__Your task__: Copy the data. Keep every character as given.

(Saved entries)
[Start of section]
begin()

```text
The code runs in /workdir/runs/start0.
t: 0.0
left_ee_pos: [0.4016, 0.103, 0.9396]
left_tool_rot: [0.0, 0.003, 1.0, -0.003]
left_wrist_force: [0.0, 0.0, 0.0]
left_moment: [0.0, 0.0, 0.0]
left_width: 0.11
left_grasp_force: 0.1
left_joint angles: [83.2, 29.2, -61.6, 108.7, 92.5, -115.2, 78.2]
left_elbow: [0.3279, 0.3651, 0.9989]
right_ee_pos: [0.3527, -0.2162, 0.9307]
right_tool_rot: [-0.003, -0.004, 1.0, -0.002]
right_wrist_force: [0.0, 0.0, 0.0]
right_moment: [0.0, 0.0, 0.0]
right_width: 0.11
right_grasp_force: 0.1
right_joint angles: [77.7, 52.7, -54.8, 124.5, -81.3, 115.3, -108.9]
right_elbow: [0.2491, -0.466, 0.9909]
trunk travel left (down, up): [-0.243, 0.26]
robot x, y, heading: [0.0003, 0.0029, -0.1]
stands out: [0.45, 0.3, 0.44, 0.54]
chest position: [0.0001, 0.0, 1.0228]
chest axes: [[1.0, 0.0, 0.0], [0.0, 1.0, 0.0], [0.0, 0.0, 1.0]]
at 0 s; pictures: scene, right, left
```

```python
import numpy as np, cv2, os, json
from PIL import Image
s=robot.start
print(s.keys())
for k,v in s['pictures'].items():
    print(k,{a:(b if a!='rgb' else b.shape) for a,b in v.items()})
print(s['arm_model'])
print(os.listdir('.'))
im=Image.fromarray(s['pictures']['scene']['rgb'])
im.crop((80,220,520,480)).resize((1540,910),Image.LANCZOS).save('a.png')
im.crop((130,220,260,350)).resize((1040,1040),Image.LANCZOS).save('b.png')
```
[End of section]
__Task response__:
begin()

```text
The code runs in /workdir/runs/start0.
t: 0.0
left_ee_pos: [0.4016, 0.103, 0.9396]
left_tool_rot: [0.0, 0.003, 1.0, -0.003]
left_wrist_force: [0.0, 0.0, 0.0]
left_moment: [0.0, 0.0, 0.0]
left_width: 0.11
left_grasp_force: 0.1
left_joint angles: [83.2, 29.2, -61.6, 108.7, 92.5, -115.2, 78.2]
left_elbow: [0.3279, 0.3651, 0.9989]
right_ee_pos: [0.3527, -0.2162, 0.9307]
right_tool_rot: [-0.003, -0.004, 1.0, -0.002]
right_wrist_force: [0.0, 0.0, 0.0]
right_moment: [0.0, 0.0, 0.0]
right_width: 0.11
right_grasp_force: 0.1
right_joint angles: [77.7, 52.7, -54.8, 124.5, -81.3, 115.3, -108.9]
right_elbow: [0.2491, -0.466, 0.9909]
trunk travel left (down, up): [-0.243, 0.26]
robot x, y, heading: [0.0003, 0.0029, -0.1]
stands out: [0.45, 0.3, 0.44, 0.54]
chest position: [0.0001, 0.0, 1.0228]
chest axes: [[1.0, 0.0, 0.0], [0.0, 1.0, 0.0], [0.0, 0.0, 1.0]]
at 0 s; pictures: scene, right, left
```

```python
import numpy as np, cv2, os, json
from PIL import Image
s=robot.start
print(s.keys())
for k,v in s['pictures'].items():
    print(k,{a:(b if a!='rgb' else b.shape) for a,b in v.items()})
print(s['arm_model'])
print(os.listdir('.'))
im=Image.fromarray(s['pictures']['scene']['rgb'])
im.crop((80,220,520,480)).resize((1540,910),Image.LANCZOS).save('a.png')
im.crop((130,220,260,350)).resize((1040,1040),Image.LANCZOS).save('b.png')
```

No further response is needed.